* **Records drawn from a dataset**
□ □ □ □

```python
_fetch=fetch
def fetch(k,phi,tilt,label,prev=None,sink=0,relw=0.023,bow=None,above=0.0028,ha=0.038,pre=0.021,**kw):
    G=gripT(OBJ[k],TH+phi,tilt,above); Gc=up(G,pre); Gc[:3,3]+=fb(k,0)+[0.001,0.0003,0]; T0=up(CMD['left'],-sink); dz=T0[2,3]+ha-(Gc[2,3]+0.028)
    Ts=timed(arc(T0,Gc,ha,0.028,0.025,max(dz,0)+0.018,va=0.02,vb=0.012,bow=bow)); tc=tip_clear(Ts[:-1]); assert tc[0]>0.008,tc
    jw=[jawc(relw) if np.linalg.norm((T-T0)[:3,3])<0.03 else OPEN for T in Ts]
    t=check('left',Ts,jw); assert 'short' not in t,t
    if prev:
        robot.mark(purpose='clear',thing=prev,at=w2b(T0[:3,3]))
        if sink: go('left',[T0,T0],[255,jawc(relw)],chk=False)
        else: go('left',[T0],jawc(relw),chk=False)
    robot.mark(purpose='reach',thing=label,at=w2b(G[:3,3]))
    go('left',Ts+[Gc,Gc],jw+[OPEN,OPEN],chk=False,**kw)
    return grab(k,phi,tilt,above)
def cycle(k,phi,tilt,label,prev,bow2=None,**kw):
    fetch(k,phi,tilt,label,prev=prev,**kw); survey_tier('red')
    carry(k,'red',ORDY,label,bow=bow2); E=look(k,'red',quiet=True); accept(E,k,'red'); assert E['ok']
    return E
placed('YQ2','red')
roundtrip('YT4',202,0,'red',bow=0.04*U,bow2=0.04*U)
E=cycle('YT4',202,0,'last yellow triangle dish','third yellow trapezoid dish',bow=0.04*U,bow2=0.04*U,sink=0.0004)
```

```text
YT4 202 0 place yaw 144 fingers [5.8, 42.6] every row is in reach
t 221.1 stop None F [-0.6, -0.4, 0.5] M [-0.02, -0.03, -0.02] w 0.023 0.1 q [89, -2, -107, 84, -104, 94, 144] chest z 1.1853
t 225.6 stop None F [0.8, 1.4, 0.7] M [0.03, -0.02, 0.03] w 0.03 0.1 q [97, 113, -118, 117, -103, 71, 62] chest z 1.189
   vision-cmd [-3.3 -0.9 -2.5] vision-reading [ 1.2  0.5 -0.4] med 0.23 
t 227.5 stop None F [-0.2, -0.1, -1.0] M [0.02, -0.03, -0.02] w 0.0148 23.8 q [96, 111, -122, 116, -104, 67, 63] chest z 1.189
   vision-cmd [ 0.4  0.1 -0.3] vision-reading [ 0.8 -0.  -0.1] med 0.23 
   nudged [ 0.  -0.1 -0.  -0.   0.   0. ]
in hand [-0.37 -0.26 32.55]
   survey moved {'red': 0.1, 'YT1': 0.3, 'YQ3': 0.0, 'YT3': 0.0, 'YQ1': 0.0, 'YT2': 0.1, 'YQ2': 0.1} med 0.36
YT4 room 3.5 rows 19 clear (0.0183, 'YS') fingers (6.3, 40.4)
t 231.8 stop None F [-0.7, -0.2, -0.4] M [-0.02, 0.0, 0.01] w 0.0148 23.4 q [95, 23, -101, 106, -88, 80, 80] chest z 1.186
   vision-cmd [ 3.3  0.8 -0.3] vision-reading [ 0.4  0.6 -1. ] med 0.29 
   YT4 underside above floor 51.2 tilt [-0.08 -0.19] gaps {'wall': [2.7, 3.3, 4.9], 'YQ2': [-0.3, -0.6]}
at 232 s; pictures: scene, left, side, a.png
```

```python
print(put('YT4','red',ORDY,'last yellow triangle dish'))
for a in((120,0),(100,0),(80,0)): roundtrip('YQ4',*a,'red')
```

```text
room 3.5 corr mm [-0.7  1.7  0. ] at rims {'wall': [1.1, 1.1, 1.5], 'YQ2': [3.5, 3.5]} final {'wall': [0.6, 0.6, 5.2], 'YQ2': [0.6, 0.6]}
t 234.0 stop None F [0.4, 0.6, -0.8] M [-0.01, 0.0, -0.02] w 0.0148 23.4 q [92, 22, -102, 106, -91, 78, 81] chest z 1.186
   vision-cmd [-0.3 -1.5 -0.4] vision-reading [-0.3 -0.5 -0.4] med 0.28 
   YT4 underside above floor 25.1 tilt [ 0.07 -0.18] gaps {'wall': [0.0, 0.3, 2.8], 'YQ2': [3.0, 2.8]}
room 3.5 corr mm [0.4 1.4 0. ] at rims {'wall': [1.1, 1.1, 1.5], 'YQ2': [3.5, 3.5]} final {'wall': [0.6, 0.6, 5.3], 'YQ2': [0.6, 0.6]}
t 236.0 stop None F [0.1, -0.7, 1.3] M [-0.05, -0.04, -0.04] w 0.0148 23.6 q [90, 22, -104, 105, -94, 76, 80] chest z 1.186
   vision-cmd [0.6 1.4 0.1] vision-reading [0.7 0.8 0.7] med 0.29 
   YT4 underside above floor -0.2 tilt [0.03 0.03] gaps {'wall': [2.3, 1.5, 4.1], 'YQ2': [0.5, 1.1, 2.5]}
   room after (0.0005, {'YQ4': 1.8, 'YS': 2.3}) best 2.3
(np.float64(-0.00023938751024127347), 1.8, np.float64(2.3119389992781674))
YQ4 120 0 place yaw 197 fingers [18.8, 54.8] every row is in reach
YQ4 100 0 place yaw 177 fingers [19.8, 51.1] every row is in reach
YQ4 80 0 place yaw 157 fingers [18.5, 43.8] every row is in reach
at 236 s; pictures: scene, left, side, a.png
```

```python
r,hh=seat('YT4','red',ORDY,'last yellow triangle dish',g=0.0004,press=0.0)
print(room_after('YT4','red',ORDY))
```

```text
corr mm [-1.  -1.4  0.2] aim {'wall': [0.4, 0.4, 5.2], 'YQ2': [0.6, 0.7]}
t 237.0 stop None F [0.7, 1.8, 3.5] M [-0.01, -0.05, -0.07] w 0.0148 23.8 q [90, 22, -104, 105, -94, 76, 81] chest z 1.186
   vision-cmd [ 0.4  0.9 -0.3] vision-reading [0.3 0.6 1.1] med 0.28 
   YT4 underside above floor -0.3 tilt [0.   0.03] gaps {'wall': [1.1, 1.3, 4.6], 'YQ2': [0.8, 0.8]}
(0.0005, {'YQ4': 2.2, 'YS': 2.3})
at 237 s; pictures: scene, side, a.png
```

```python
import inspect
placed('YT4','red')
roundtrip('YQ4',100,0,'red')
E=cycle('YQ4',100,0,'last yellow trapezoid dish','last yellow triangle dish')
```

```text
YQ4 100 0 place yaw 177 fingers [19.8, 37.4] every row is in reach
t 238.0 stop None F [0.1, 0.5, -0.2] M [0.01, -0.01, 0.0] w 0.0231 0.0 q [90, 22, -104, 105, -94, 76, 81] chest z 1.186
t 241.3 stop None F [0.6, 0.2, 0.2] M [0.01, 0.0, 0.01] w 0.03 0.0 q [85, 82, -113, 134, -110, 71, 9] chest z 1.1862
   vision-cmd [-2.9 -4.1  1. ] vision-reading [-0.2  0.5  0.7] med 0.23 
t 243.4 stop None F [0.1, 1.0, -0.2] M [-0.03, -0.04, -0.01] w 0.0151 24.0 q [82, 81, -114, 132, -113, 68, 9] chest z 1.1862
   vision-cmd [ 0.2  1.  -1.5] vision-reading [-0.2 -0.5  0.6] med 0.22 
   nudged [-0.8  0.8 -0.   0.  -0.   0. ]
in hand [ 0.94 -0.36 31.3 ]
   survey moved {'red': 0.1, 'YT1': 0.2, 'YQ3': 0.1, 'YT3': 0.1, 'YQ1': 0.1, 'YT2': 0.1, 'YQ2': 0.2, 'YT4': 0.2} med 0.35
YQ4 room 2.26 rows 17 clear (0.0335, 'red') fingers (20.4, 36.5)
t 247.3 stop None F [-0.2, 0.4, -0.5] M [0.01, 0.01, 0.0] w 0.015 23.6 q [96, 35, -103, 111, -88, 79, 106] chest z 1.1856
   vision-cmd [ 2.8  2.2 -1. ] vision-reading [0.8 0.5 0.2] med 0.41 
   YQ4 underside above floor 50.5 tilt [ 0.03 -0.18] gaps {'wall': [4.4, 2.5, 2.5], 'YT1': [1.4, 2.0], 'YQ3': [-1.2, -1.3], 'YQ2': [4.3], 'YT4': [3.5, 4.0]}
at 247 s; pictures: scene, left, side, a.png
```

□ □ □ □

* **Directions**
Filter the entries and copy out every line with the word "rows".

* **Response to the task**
YT4 room 3.5 rows 19 clear (0.0183, 'YS') fingers (6.3, 40.4)
YQ4 room 2.26 rows 17 clear (0.0335, 'red') fingers (20.4, 36.5)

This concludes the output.